Europa is interesting, but without a "ground truth" probe with a drill and a microscope there will be no definite real proof of life, just "maybe this maybe that". Same with Mars, the only probe that actually had a (very primitive) apparatus to detect life was the Viking Lander, which landed on a random location and the apparatus was so unreliable it couldn't detect life in Antartica or desert on Earth despite life being present in those samples. Instead of doing half hearted searches and obsessing over possible microbes, maybe we should go somewhere unseen and unexpected. Maybe I am weird, but I do not think space exploration should be a desperate search for life in our immediate neighbourhood. If you want to do that, at least do it right. Send out probes that can actually detect life.

As people who are here for similar reasons I'm sure most of us would share your sentiment but you also need to realize that space just isn't that interesting to people that aren't interested in it... Sounds like a tautology until you realize that's most people. And being interesting here is also about political and/or financial gains.

[_Augustus_]

Not sure what you're asking exactly in regards to Quaoar. If the position is suitable, and you write that you checked that it does, what else do you need to know? Could you rephrase the question a bit?

I mean, can a flyby be done cheaply without huge course corrections after to get to Sedna?

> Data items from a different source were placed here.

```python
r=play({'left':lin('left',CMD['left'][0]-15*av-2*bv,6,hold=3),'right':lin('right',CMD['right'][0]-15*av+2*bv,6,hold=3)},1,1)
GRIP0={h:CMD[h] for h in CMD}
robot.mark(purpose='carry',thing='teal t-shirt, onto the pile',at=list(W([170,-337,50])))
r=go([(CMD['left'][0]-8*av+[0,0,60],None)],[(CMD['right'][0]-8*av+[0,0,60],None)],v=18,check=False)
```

Quaoar has the same composition of Sedna and studying it might allow us to determine if Sedna is just disturbed from a normal KBO or SDO orbit.

[Robotengineer]

Where are you going to get the plutonium? If we are lucky enough to have a Uranus or Neptune flagship mission a lá Cassini, we probably won't have enough plutonium for any other missions (AFAIK). To get two MMRTG's for one mission would be outrageous. What instruments would you want to send? What is your weight limit?

[MichaelPoole]

As people who are here for similar reasons I'm sure most of us would share your sentiment but you also need to realize that space just isn't that interesting to people that aren't interested in it... Sounds like a tautology until you realize that's most people. And being interesting here is also about political and/or financial gains.

I think most people are also not interested in getting ripped off, yet even rip off artists get more money than space exploration. It also depends on the culture and education - my mom grew up in USSR's countryside in conditions a lot more modest than what majority of people here ever lived in, but they had Astronomy as a separate subject in school, visited planetariums etc. I am not somebody to defend a country like the USSR with the obvious many faults and crimes of its goverment, but I think people should be educated and have a certain "general knowledge". I personally think the modern world is being harmed by the focus of society on the fictional and artificial entertainment instead of reality. I think our future is in space and that knowledge uplifts the human spirit and this is one of the few things I must say I agree with the USSR's idea on this issue. Sure, you don't need to know anything about space. Technically speaking we don't even need higher intelligence as most creatures do okay without it. However, I think such an existence would be a very impoverished one. Furthermore, even in a democracy, mob rule should not set the priorities. NASA and other space agencies deserve enough money to be able to fulfill their scientific goals. I don't think the Average Joe wants fighter jets either yet they are even more expensive than spacecraft. There are many things that are funded that the average person wants less than spaceships.

Also, the power problem could be solved by a nuclear reactor. It was tried before by the USSR.

[_Augustus_]

Where are you going to get the plutonium? If we are lucky enough to have a Uranus or Neptune flagship mission a lá Cassini, we probably won't have enough plutonium for any other missions (AFAIK). To get two MMRTG's for one mission would be outrageous. What instruments would you want to send? What is your weight limit?

This would either use Americium RTGs, ASRGs, or replace the ice giant orbiter.

The upper mass limit is about 500-600 tons.

The scientific payload would include a spectrometer, camera, and dust counter.